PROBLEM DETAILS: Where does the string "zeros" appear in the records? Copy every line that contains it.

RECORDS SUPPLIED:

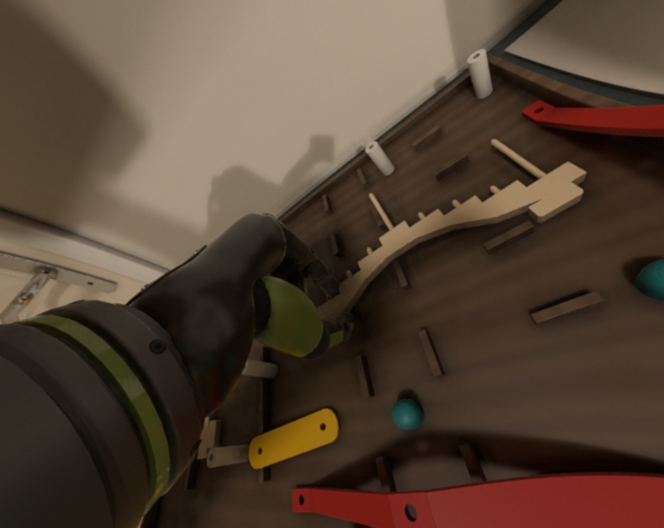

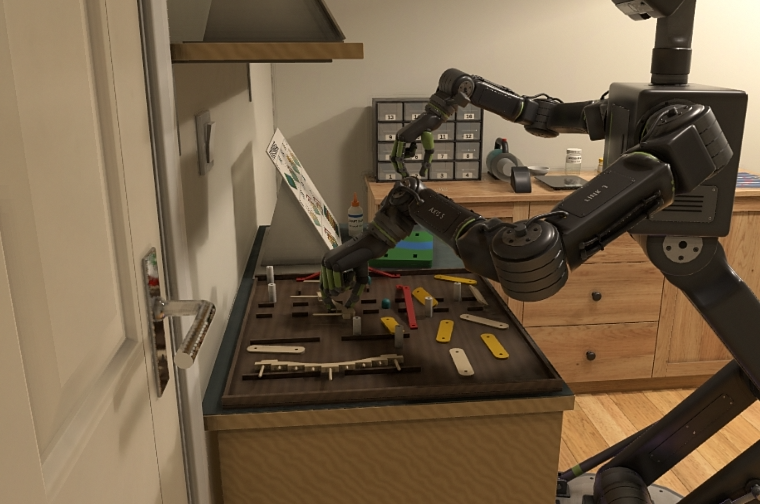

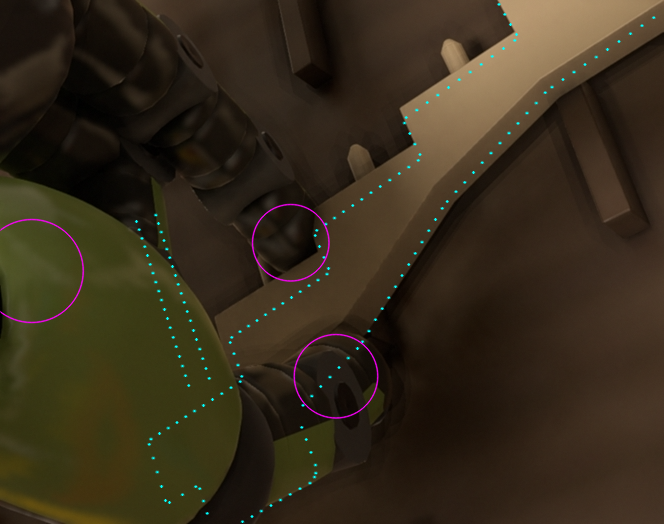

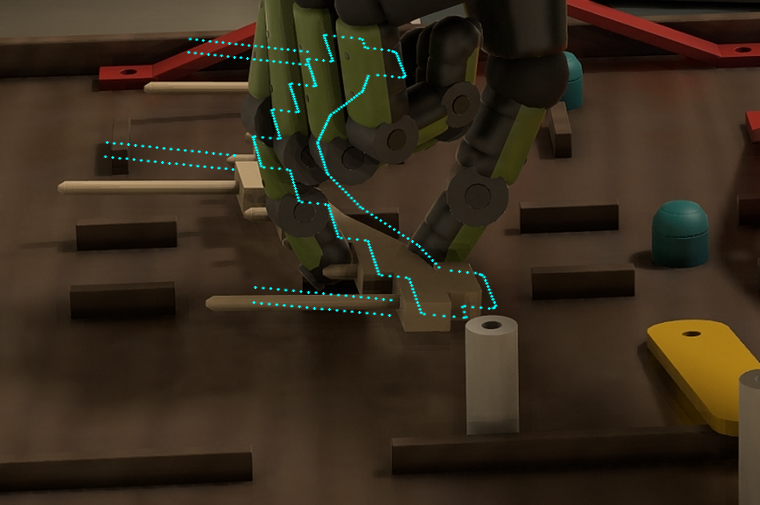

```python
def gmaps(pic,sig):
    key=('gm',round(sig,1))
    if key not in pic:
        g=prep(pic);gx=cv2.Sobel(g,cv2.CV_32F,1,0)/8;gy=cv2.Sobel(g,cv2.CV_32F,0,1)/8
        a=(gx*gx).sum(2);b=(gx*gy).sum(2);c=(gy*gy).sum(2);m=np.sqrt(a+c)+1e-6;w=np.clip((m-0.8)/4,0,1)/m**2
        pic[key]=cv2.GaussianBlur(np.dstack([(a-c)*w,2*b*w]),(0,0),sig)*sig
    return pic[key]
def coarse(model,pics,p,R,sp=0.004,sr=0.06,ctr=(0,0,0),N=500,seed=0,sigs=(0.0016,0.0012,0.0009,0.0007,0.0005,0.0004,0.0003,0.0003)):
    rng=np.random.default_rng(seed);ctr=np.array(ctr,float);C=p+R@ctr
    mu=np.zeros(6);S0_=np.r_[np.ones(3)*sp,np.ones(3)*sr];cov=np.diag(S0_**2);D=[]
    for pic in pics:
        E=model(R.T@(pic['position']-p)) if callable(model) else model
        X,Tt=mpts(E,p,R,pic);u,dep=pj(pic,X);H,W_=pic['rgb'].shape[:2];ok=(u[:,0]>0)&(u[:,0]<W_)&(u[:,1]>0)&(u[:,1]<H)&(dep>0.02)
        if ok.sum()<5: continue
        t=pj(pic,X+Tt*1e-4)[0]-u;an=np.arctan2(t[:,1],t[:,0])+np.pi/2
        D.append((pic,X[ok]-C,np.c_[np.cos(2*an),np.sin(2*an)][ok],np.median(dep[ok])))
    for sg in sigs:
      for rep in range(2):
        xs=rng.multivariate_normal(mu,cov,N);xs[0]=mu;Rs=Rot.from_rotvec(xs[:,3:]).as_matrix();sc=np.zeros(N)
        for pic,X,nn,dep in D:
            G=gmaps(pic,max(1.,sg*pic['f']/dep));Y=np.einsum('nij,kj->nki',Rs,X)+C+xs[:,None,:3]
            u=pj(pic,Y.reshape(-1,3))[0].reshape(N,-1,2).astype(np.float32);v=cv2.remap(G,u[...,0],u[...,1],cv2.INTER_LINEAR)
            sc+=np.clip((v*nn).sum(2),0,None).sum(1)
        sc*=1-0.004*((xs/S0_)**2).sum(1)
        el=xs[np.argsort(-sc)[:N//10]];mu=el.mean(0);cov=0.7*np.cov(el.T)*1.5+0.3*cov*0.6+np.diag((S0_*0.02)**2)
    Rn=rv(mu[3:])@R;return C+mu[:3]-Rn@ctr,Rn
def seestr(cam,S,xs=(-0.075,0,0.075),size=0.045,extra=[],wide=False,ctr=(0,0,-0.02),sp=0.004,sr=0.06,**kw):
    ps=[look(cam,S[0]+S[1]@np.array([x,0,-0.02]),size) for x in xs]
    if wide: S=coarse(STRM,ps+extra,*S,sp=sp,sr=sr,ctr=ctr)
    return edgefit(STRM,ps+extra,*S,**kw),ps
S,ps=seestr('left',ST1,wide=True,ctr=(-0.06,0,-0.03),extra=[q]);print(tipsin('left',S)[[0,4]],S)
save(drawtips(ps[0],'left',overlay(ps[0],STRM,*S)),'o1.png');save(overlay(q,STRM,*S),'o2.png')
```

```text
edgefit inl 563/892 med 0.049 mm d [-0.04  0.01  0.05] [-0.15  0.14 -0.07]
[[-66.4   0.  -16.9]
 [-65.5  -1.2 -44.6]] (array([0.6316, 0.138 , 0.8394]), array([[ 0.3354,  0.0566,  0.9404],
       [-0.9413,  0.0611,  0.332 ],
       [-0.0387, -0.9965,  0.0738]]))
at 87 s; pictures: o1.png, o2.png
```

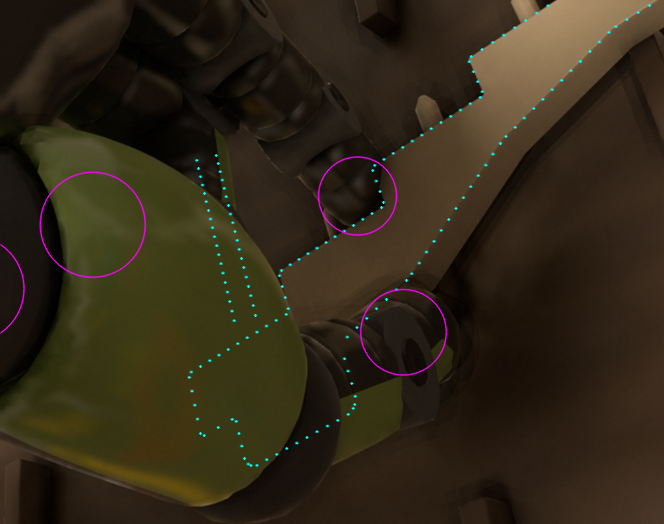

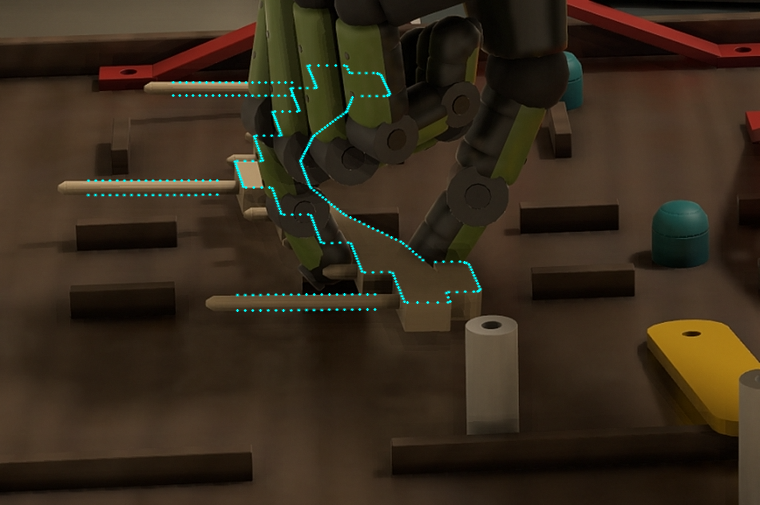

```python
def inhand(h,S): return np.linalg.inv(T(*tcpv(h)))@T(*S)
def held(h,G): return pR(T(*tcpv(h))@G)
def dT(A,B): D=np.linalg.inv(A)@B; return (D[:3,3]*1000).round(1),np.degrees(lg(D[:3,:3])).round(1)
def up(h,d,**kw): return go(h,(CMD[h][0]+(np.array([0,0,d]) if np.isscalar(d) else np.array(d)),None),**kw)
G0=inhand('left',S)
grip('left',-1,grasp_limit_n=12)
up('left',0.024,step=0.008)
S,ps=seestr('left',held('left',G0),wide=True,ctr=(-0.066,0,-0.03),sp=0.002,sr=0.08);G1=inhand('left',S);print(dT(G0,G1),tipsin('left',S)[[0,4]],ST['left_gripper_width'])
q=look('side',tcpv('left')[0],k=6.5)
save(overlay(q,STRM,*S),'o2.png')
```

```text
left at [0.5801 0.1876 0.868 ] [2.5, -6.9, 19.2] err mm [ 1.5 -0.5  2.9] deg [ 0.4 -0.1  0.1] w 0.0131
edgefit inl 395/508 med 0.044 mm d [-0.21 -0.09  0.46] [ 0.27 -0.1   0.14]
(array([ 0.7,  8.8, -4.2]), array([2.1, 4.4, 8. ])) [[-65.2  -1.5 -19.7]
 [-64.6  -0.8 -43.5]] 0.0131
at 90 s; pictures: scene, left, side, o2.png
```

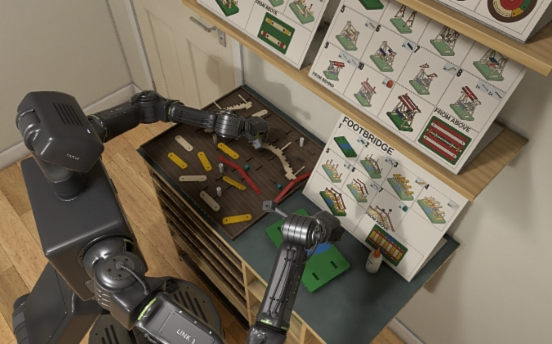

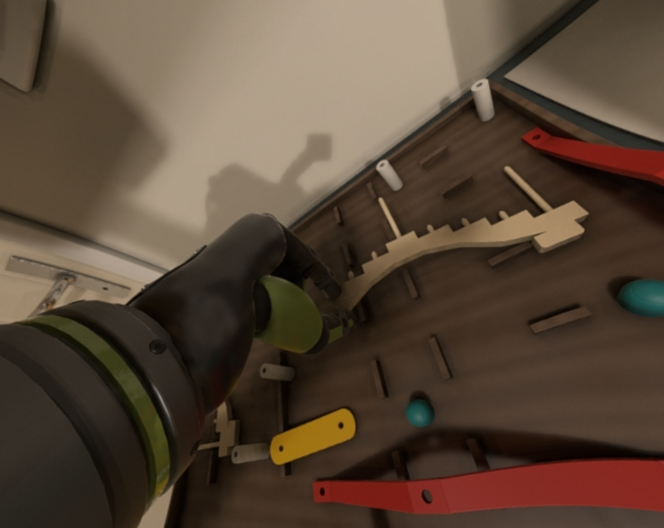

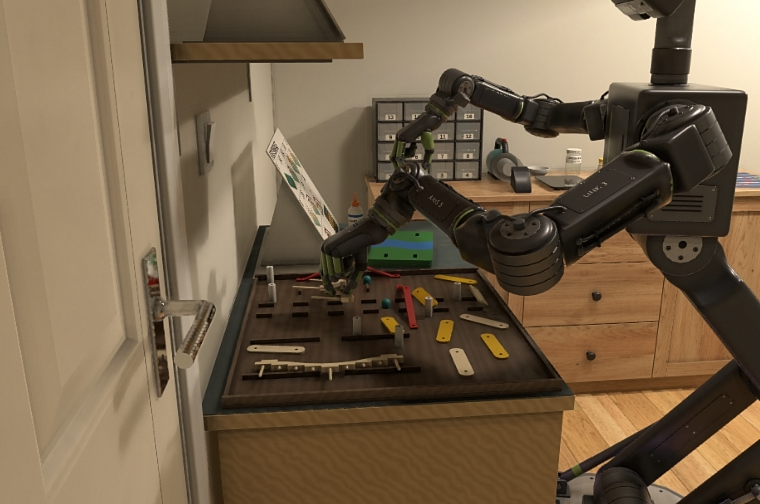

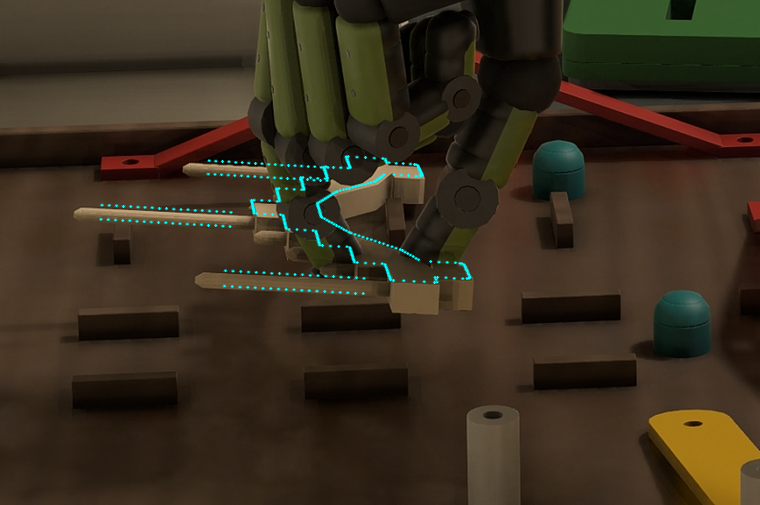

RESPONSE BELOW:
    mu=np.zeros(6);S0_=np.r_[np.ones(3)*sp,np.ones(3)*sr];cov=np.diag(S0_**2);D=[]
        xs=rng.multivariate_normal(mu,cov,N);xs[0]=mu;Rs=Rot.from_rotvec(xs[:,3:]).as_matrix();sc=np.zeros(N)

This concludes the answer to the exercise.